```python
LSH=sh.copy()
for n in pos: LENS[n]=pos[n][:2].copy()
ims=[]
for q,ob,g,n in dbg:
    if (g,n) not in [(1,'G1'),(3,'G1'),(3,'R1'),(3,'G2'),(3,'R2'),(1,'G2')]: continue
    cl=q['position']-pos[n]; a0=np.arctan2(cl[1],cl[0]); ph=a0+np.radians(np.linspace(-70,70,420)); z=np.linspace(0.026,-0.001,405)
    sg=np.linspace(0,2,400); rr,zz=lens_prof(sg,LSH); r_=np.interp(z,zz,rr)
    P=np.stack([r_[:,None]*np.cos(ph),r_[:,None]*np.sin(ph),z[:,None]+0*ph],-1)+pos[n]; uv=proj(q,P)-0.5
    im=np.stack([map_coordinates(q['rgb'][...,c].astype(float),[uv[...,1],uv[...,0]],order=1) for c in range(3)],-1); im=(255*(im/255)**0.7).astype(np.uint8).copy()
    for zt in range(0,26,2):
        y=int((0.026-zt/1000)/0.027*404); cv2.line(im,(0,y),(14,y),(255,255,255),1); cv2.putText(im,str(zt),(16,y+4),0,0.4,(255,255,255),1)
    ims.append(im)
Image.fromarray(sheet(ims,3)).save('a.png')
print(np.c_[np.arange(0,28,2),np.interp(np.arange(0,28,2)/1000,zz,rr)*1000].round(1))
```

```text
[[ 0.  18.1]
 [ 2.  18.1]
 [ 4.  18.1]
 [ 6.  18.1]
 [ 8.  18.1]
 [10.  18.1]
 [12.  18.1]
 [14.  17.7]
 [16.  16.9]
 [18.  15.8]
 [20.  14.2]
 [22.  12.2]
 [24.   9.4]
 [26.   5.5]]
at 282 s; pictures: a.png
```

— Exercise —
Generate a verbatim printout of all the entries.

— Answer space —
```python
LSH=sh.copy()
for n in pos: LENS[n]=pos[n][:2].copy()
ims=[]
for q,ob,g,n in dbg:
    if (g,n) not in [(1,'G1'),(3,'G1'),(3,'R1'),(3,'G2'),(3,'R2'),(1,'G2')]: continue
    cl=q['position']-pos[n]; a0=np.arctan2(cl[1],cl[0]); ph=a0+np.radians(np.linspace(-70,70,420)); z=np.linspace(0.026,-0.001,405)
    sg=np.linspace(0,2,400); rr,zz=lens_prof(sg,LSH); r_=np.interp(z,zz,rr)
    P=np.stack([r_[:,None]*np.cos(ph),r_[:,None]*np.sin(ph),z[:,None]+0*ph],-1)+pos[n]; uv=proj(q,P)-0.5
    im=np.stack([map_coordinates(q['rgb'][...,c].astype(float),[uv[...,1],uv[...,0]],order=1) for c in range(3)],-1); im=(255*(im/255)**0.7).astype(np.uint8).copy()
    for zt in range(0,26,2):
        y=int((0.026-zt/1000)/0.027*404); cv2.line(im,(0,y),(14,y),(255,255,255),1); cv2.putText(im,str(zt),(16,y+4),0,0.4,(255,255,255),1)
    ims.append(im)
Image.fromarray(sheet(ims,3)).save('a.png')
print(np.c_[np.arange(0,28,2),np.interp(np.arange(0,28,2)/1000,zz,rr)*1000].round(1))
```

```text
[[ 0.  18.1]
 [ 2.  18.1]
 [ 4.  18.1]
 [ 6.  18.1]
 [ 8.  18.1]
 [10.  18.1]
 [12.  18.1]
 [14.  17.7]
 [16.  16.9]
 [18.  15.8]
 [20.  14.2]
 [22.  12.2]
 [24.   9.4]
 [26.   5.5]]
at 282 s; pictures: a.png
```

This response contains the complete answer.